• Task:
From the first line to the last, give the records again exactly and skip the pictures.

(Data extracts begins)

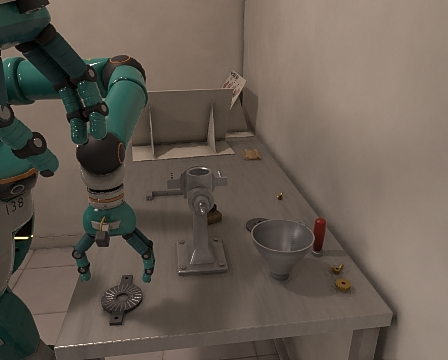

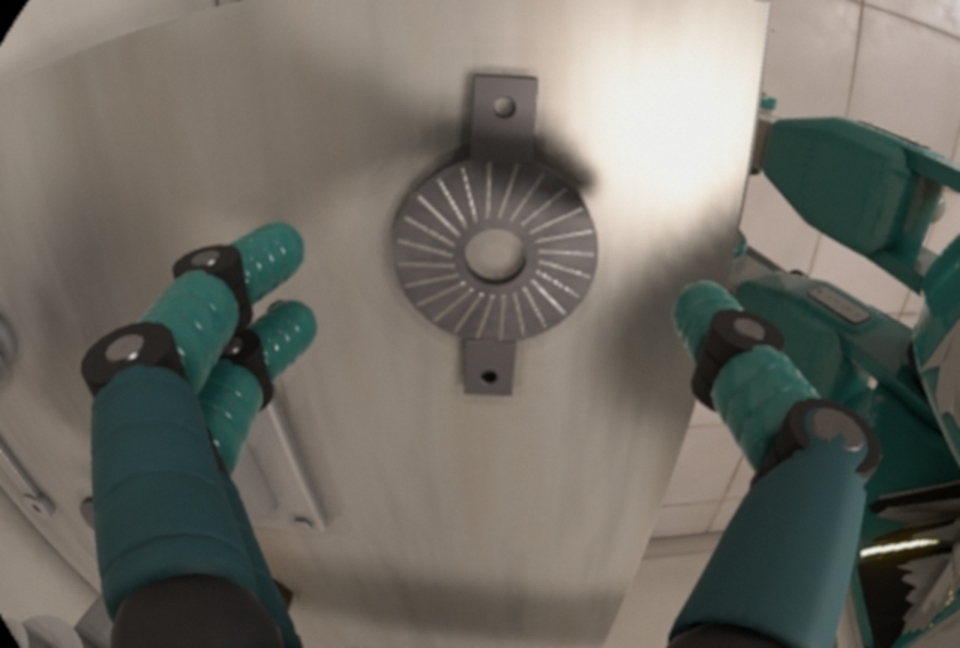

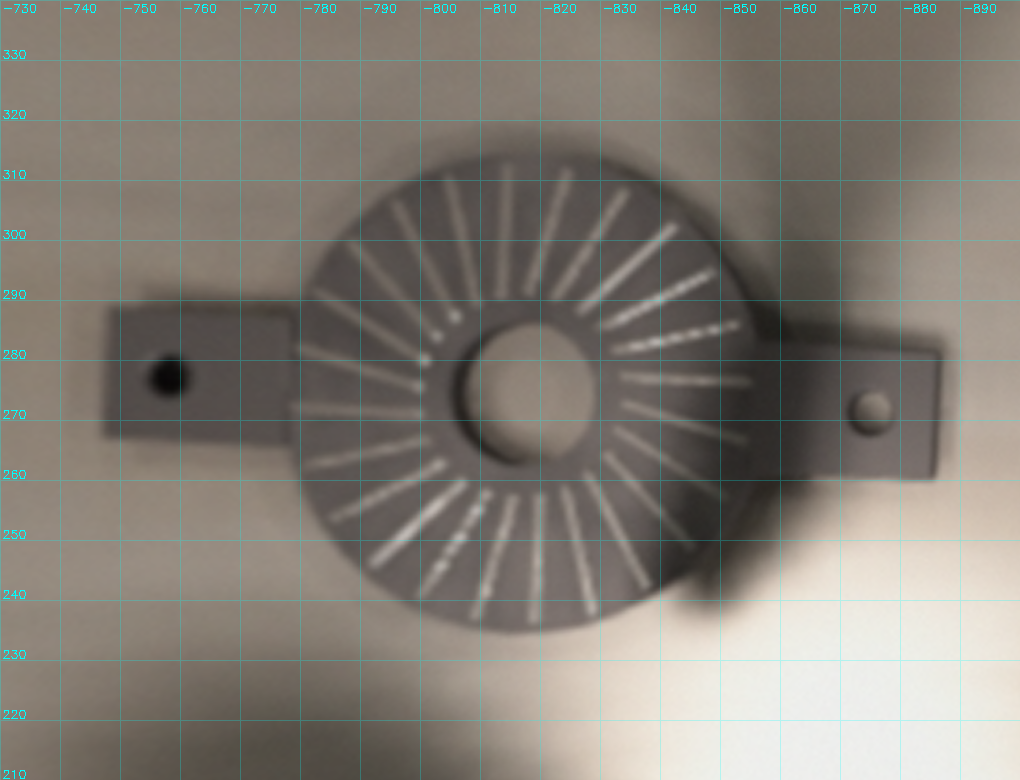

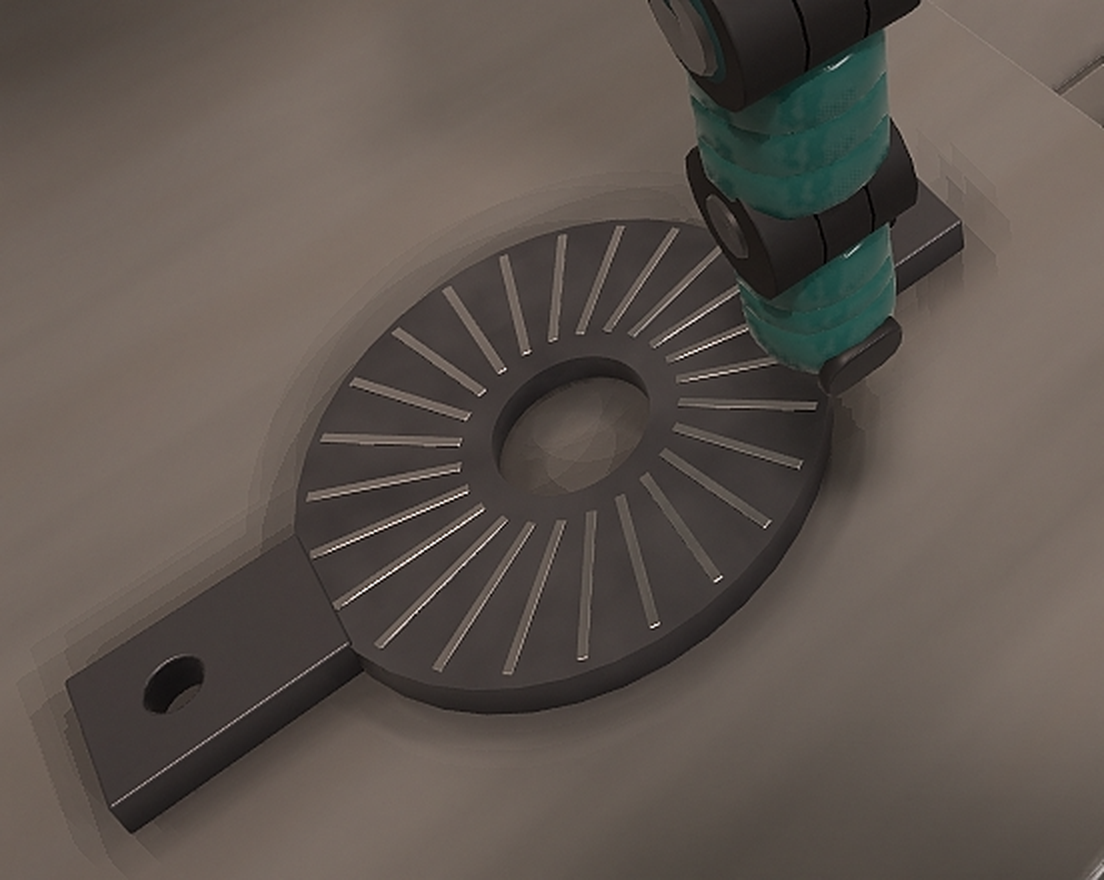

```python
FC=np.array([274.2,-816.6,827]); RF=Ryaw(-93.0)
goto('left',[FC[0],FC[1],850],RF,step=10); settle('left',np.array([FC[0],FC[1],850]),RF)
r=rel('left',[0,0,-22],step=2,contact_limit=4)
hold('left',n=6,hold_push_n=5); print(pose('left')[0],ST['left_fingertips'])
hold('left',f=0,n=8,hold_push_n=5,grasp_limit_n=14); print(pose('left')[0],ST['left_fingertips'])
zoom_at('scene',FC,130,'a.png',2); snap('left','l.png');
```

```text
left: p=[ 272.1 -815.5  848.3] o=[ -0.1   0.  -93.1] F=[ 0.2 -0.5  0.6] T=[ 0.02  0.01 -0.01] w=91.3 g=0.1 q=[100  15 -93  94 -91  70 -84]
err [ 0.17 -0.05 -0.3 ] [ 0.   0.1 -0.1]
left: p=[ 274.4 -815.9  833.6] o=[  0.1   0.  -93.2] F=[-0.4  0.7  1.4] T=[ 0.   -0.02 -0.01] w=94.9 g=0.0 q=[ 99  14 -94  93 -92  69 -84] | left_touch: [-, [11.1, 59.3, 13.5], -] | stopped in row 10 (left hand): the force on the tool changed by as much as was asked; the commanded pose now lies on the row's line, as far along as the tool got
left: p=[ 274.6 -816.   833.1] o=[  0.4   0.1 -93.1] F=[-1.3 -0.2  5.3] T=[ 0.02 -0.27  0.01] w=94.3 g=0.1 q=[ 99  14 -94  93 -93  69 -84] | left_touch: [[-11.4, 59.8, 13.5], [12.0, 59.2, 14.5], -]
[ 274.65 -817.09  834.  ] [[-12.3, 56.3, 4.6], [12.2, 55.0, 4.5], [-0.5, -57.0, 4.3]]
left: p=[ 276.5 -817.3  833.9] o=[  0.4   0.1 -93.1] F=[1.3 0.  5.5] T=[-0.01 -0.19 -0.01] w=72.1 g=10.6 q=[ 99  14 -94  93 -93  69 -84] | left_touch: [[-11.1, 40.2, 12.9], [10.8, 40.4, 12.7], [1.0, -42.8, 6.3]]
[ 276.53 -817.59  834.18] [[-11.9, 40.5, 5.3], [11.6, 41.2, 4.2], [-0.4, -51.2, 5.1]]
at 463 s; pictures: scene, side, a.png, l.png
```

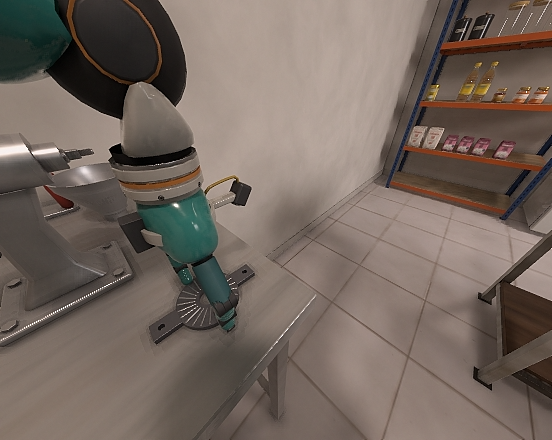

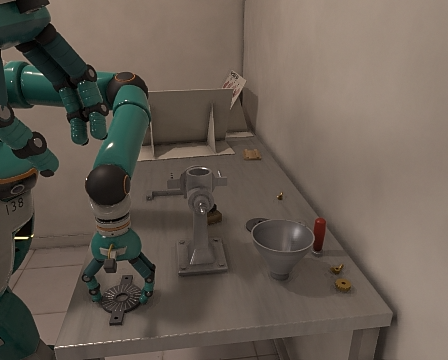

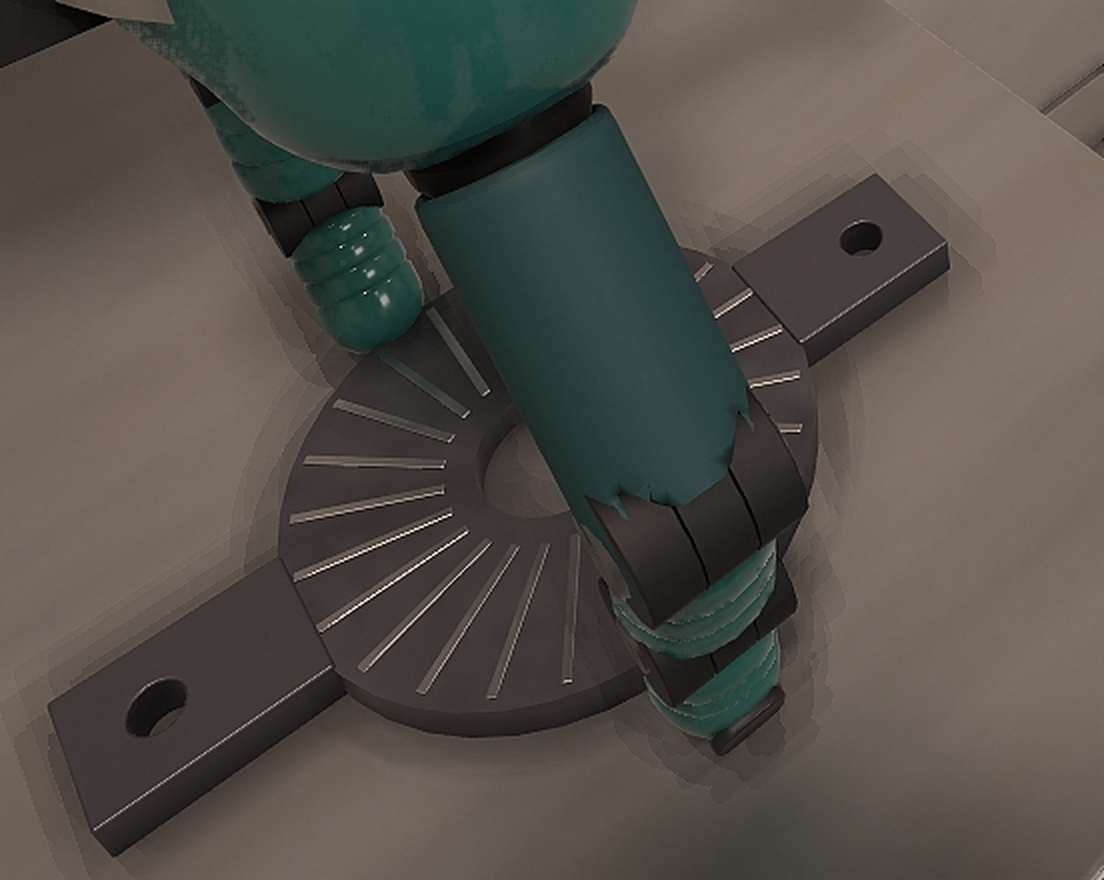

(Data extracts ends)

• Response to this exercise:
```python
FC=np.array([274.2,-816.6,827]); RF=Ryaw(-93.0)
goto('left',[FC[0],FC[1],850],RF,step=10); settle('left',np.array([FC[0],FC[1],850]),RF)
r=rel('left',[0,0,-22],step=2,contact_limit=4)
hold('left',n=6,hold_push_n=5); print(pose('left')[0],ST['left_fingertips'])
hold('left',f=0,n=8,hold_push_n=5,grasp_limit_n=14); print(pose('left')[0],ST['left_fingertips'])
zoom_at('scene',FC,130,'a.png',2); snap('left','l.png');
```

```text
left: p=[ 272.1 -815.5  848.3] o=[ -0.1   0.  -93.1] F=[ 0.2 -0.5  0.6] T=[ 0.02  0.01 -0.01] w=91.3 g=0.1 q=[100  15 -93  94 -91  70 -84]
err [ 0.17 -0.05 -0.3 ] [ 0.   0.1 -0.1]
left: p=[ 274.4 -815.9  833.6] o=[  0.1   0.  -93.2] F=[-0.4  0.7  1.4] T=[ 0.   -0.02 -0.01] w=94.9 g=0.0 q=[ 99  14 -94  93 -92  69 -84] | left_touch: [-, [11.1, 59.3, 13.5], -] | stopped in row 10 (left hand): the force on the tool changed by as much as was asked; the commanded pose now lies on the row's line, as far along as the tool got
left: p=[ 274.6 -816.   833.1] o=[  0.4   0.1 -93.1] F=[-1.3 -0.2  5.3] T=[ 0.02 -0.27  0.01] w=94.3 g=0.1 q=[ 99  14 -94  93 -93  69 -84] | left_touch: [[-11.4, 59.8, 13.5], [12.0, 59.2, 14.5], -]
[ 274.65 -817.09  834.  ] [[-12.3, 56.3, 4.6], [12.2, 55.0, 4.5], [-0.5, -57.0, 4.3]]
left: p=[ 276.5 -817.3  833.9] o=[  0.4   0.1 -93.1] F=[1.3 0.  5.5] T=[-0.01 -0.19 -0.01] w=72.1 g=10.6 q=[ 99  14 -94  93 -93  69 -84] | left_touch: [[-11.1, 40.2, 12.9], [10.8, 40.4, 12.7], [1.0, -42.8, 6.3]]
[ 276.53 -817.59  834.18] [[-11.9, 40.5, 5.3], [11.6, 41.2, 4.2], [-0.4, -51.2, 5.1]]
at 463 s; pictures: scene, side, a.png, l.png
```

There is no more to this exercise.